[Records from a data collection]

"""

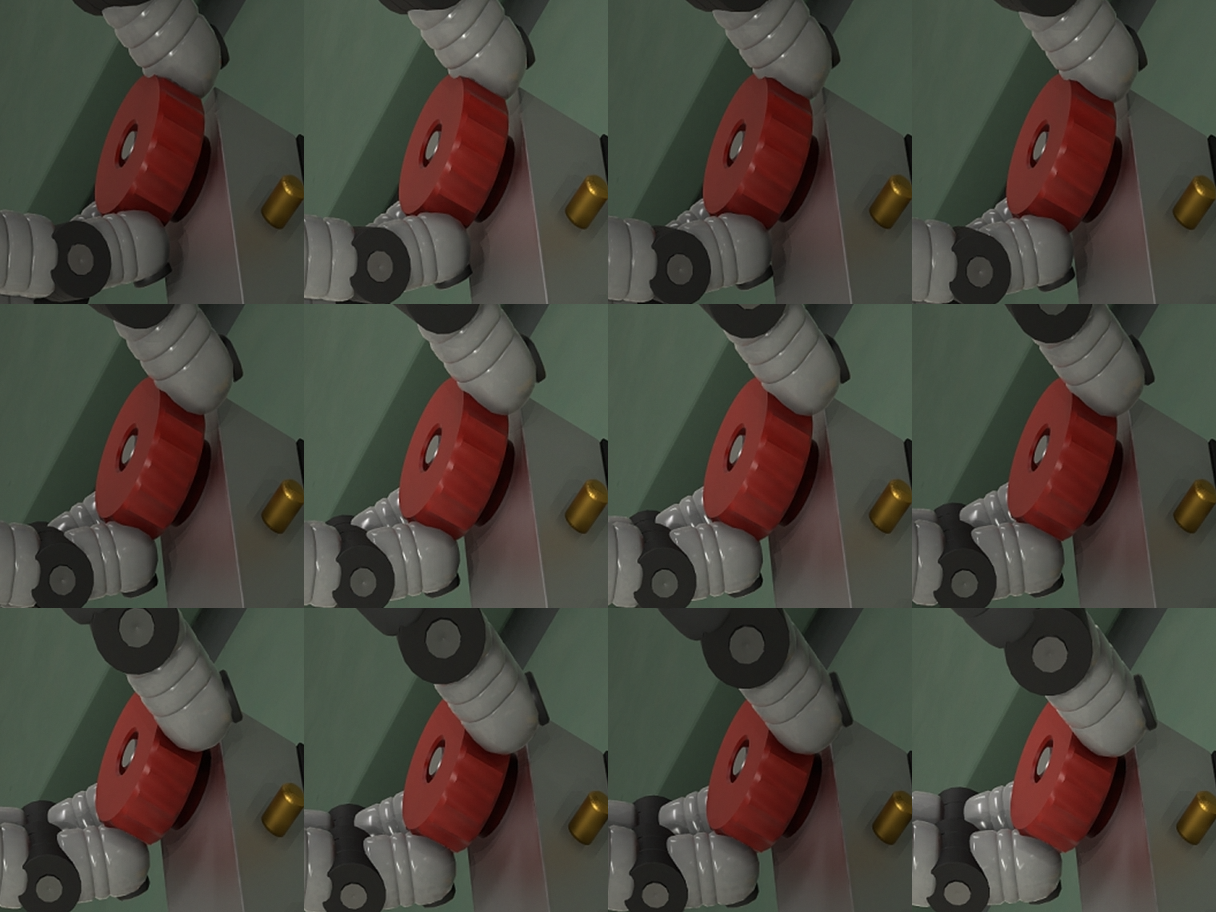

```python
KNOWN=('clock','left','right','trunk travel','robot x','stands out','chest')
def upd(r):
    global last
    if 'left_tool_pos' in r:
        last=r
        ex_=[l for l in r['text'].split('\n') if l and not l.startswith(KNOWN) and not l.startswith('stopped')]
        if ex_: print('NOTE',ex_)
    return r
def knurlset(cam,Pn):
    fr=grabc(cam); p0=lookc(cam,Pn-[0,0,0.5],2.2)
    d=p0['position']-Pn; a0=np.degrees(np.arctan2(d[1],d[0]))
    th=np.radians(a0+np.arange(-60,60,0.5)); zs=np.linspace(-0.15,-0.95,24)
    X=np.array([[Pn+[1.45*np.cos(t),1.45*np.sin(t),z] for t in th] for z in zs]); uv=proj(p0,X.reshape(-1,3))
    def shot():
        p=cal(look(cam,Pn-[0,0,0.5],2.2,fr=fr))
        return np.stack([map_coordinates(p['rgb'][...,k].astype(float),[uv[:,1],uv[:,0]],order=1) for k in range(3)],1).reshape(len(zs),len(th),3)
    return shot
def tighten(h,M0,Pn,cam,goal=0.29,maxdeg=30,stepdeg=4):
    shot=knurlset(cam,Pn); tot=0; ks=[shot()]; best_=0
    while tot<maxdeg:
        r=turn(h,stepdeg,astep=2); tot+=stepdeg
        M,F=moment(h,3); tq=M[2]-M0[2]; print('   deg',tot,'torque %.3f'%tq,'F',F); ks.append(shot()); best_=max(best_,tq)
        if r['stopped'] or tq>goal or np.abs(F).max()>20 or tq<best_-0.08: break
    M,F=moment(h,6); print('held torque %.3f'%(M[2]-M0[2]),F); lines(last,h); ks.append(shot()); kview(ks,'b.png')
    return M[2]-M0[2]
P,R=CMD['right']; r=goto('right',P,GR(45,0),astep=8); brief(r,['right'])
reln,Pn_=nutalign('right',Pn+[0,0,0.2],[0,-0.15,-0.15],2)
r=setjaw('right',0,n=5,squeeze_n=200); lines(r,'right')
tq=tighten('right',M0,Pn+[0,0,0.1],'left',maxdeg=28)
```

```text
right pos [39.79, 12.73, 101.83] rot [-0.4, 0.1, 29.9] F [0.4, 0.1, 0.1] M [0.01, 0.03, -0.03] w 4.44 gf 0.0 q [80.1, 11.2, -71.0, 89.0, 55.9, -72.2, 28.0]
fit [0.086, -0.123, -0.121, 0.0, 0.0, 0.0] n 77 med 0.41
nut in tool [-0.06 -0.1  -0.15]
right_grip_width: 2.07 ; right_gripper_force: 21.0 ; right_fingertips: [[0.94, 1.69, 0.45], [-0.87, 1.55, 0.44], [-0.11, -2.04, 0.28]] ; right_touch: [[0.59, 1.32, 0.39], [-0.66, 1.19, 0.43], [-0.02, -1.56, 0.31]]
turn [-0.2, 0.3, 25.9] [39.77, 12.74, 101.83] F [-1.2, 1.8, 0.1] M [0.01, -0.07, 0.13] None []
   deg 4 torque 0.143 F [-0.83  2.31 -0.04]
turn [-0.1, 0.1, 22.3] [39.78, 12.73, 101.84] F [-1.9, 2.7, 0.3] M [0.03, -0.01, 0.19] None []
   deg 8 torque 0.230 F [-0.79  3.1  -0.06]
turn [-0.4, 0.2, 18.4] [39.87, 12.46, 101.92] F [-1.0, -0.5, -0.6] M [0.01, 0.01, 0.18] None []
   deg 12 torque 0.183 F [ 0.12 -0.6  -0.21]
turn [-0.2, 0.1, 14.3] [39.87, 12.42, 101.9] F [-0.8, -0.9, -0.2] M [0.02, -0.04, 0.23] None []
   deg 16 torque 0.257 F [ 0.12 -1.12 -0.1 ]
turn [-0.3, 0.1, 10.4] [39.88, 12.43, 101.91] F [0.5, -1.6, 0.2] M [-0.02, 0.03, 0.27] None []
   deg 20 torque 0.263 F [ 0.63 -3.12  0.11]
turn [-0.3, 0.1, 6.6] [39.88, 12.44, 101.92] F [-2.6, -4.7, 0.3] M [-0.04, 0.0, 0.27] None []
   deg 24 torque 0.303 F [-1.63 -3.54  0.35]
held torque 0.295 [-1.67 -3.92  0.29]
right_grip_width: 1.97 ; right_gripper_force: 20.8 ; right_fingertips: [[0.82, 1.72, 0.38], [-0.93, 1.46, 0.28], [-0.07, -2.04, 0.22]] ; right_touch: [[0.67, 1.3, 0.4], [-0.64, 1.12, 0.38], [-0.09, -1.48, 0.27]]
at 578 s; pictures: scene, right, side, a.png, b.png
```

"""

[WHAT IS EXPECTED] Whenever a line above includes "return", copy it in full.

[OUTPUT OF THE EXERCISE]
    return r
        return np.stack([map_coordinates(p['rgb'][...,k].astype(float),[uv[:,1],uv[:,0]],order=1) for k in range(3)],1).reshape(len(zs),len(th),3)
    return shot
    return M[2]-M0[2]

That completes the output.